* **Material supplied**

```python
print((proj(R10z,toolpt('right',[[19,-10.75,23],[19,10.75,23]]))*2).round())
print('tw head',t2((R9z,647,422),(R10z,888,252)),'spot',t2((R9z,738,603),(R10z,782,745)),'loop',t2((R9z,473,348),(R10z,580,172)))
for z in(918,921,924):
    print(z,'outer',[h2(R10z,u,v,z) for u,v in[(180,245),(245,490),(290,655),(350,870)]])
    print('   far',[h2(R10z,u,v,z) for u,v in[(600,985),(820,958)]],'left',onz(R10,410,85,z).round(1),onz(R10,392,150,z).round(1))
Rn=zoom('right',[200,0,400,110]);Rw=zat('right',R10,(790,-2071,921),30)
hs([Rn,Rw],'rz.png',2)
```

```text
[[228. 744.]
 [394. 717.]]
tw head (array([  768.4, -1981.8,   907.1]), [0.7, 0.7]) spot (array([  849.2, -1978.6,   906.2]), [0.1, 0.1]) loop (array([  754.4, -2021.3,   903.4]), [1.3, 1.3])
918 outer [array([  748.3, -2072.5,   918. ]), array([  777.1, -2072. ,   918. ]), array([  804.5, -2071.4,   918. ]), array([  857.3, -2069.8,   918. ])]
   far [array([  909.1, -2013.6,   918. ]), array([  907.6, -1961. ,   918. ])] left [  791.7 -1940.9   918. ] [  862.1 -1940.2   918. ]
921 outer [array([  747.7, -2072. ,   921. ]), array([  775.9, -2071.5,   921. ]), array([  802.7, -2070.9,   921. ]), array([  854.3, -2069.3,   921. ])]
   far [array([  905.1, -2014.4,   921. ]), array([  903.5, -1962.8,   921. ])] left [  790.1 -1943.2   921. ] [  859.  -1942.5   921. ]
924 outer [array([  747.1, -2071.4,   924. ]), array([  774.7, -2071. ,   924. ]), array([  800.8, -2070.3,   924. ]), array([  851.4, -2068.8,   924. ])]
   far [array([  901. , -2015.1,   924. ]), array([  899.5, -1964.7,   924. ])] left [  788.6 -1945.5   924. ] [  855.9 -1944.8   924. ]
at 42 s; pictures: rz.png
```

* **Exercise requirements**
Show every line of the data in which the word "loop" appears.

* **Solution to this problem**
print('tw head',t2((R9z,647,422),(R10z,888,252)),'spot',t2((R9z,738,603),(R10z,782,745)),'loop',t2((R9z,473,348),(R10z,580,172)))
tw head (array([  768.4, -1981.8,   907.1]), [0.7, 0.7]) spot (array([  849.2, -1978.6,   906.2]), [0.1, 0.1]) loop (array([  754.4, -2021.3,   903.4]), [1.3, 1.3])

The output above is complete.